The important thing to understand is what the Chat app is not. It's not a different Amplifier. It's the same kernel, the same foundation library, the same modules, the same bundles — wrapped in a web UI instead of a terminal. A tool that works in the CLI works identically in Chat. A bundle you configure for terminal use works in the browser without changes. The application layer is thin, and that's what makes this possible.

What You'll Learn

By the end of this page, you'll understand:

  • What the Chat app provides and how it relates to the CLI
  • How to install and run it
  • How real-time streaming works in the browser
  • How session management works
  • Where the Chat app shines compared to the CLI
  • How to configure it for your workflow

Prerequisites

You should have read the Apps Overview and be familiar with the architecture. Installation requires Python 3.10+ and a working Amplifier setup.


What Is the Chat App?

The Chat app is a web application that serves an Amplifier session through your browser. When you start it, a local server launches, opens a WebSocket connection to the kernel, and renders a chat interface where you can type prompts and see streamed responses.

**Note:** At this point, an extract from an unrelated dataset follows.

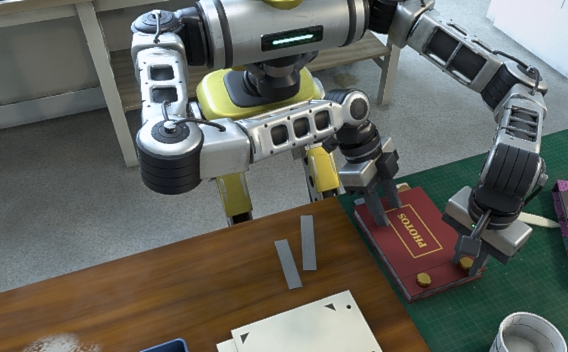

Think of it as a visual skin over the same engine:

+-----------------------------+
|  Browser (React frontend)   |
|  - Chat input               |
|  - Conversation view        |
|  - Session sidebar          |
+-------------+---------------+
              | WebSocket
+-------------v---------------+
|  Chat Server (Python)       |
|  - WebSocket handler        |
|  - Event stream relay       |
+-------------+---------------+
              |
+-------------v---------------+
|  amplifier-foundation       |
+-------------+---------------+
              |
+-------------v---------------+
|  amplifier-core (kernel)    |
+-----------------------------+

The browser never talks to the kernel directly. The Chat server acts as a bridge — receiving prompts over WebSocket, forwarding them to the foundation, and relaying kernel events back to the frontend as they arrive.

Getting Started

Installation

$ pip install amplifier-app-chat

This installs the Chat server and its frontend assets. It expects amplifier-foundation and amplifier-core to already be installed — if you have the CLI working, you have everything you need.

Running

$ amplifier-chat
Starting Amplifier Chat on http://localhost:8420

Open http://localhost:8420 in your browser. You'll see a clean chat interface with a text input at the bottom and a conversation area above it. Start typing — it works just like the CLI, but visual.

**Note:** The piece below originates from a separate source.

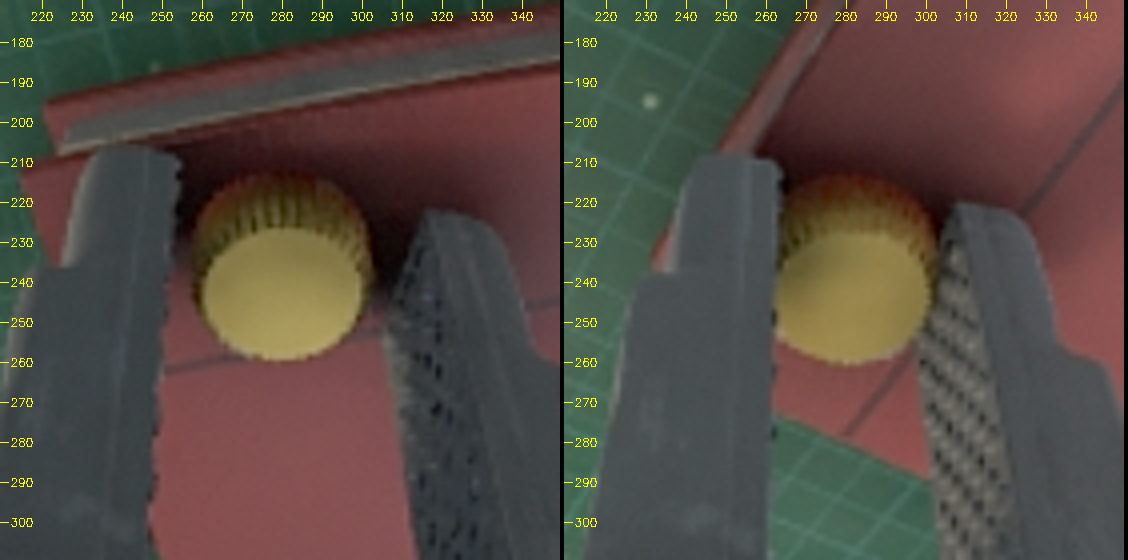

You can also specify a port and host:

$ amplifier-chat --port 9000 --host 0.0.0.0

Binding to 0.0.0.0 makes the Chat app accessible from other machines on your network — useful for team demos or pair programming.

Real-Time Streaming

One of the Chat app's strongest features is how it handles streaming. When you send a prompt, the response doesn't arrive all at once — it streams token by token, just like the CLI. But in the browser, this streaming is rendered as live-updating markdown.

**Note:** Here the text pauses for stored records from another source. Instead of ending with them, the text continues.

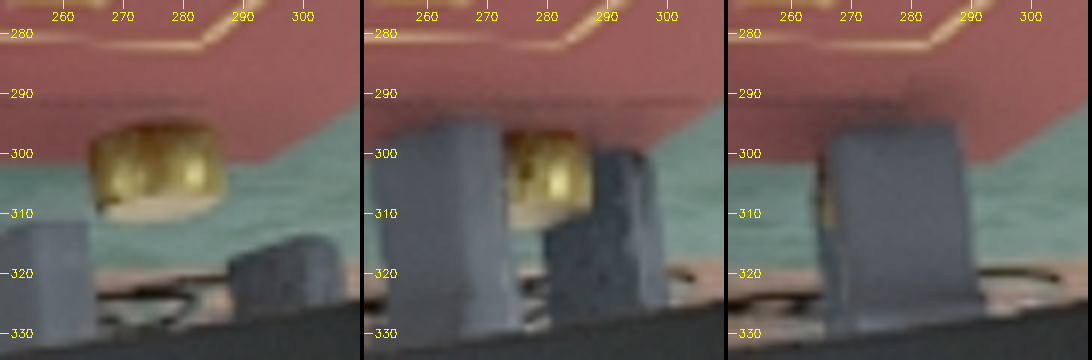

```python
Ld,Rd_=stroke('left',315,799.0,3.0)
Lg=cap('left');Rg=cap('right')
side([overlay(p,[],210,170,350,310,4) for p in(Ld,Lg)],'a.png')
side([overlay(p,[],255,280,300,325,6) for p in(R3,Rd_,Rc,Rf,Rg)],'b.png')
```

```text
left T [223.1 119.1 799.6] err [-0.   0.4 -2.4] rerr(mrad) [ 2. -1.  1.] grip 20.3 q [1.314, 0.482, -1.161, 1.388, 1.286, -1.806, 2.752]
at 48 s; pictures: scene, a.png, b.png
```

Explain the authentication flow in this codebase

The response begins appearing immediately. Code blocks syntax-highlight as they render. Tool calls show up inline with their results:

[Tool: grep] pattern="def authenticate" path="src/"
Found 3 matches...

[Tool: read_file] src/auth/flow.py
Reading 84 lines...

Each tool invocation is visually distinct from the narrative response, making it easy to follow what the agent is doing and why. When the agent reads a file, you see it. When it runs a command, you see the output. The whole process is transparent.

Behind the scenes, the Chat server subscribes to kernel events — the same events the CLI consumes — and serializes them over the WebSocket. The frontend interprets each event type (text, tool_call, tool_result, error) and renders it appropriately. This is the same event stream, just displayed differently.

Session Management

Sessions in the Chat app work like sessions in the CLI — they're created by the kernel, persisted automatically, and resumable. The difference is in how you navigate them.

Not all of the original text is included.